El Tribunal Constitucional, el aborto y las promesas electorales

Aborto libre

Hace siete u ocho años -ya no me acuerdo bien- la ley socialista que ampliaba los supuestos de aborto descriminalizado fue recurrida ante el Tribunal Constitucional por el PP. Aquella destipificaba determinadas conductas que habían sido consideradas delictivas hasta entonces, mientras que los recurrentes pretendía regresar a la vieja y más severa normativa. El resultado ha sido que a lo largo de este compás de espera el PP prescindió de toda ulterior iniciativa para volver a la anterior situación jurídico-penal so pretexto de que la estimación de su recurso sería un requisito previo e inexcusable para abordar la cuestión en nuestras Cortes Generales.

La argumentación del PP para no cumplir su promesa electoral no es, sin embargo, correcta. Toda ley, también el Código Penal, ha de respetar la Constitución, pero eso no significa, por continuar con nuestro ejemplo, que una declaración de constitucionalidad de la vigente ley socialista sea determinante para abordar su reforma si se cuenta con el correspondiente apoyo parlamentario. El hecho de que una destipificación no tropiece con ningún obstáculo constitucional no obsta para que también las anteriores figuras delictivas fueran acordes con nuestra Ley Fundamental. El PSOE no descriminalizó determinados supuestos de aborto por ser inconstitucionales sino porque en su opinión y de tejas para abajo se trataría de una opción lícita y mejor que la contraria. No habría choque de trenes en el ámbito constitucional.

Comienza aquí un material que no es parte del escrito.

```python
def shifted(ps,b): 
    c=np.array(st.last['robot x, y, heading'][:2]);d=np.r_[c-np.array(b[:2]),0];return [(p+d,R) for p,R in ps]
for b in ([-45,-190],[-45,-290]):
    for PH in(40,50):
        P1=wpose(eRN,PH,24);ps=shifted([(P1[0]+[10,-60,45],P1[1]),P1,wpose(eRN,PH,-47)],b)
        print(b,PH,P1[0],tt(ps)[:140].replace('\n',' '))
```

Estos días somos también testigos de un intento de desviar hacia el Tribunal Constitucional, ahora por parte del PSOE, toda la problemática de la prisión provisional revisable. El PP, que la llevó al Código Penal mediante la Ley Orgánica 1/2015, considera que es una pena constitucionalmente impecable, criterio que, dicho sea de paso, el autor de estas líneas comparte. Pero el POSE quiso primero esperar por si acaso hasta la resolución del recurso.

Uno confía, ingenuamente, en que las promesas electorales se cumplan y en que, si no fuera así por razones tácticas o políticas en la peor acepción del término, las excusas tendrían una mínima consistencia. Lo que no vale es aprovechar los retrasos del Tribunal Constitucional como pretexto hasta que la oferta caiga totalmente en el olvido o ya no pueda cumplirse porque la relación de fuerzas en las Cortes Generales ha cambiado sustancialmente desde entonces. Sean, pues, bienvenidos los recordatorios en una cuestión que afecta nada menos que a la vida de seres humanos, aunque no hayan nacido todavía. No se comparte la opinión de aquella ministra para la que los fetos eran seres pero carentes de humanidad. Serían seres pero no seres humanos.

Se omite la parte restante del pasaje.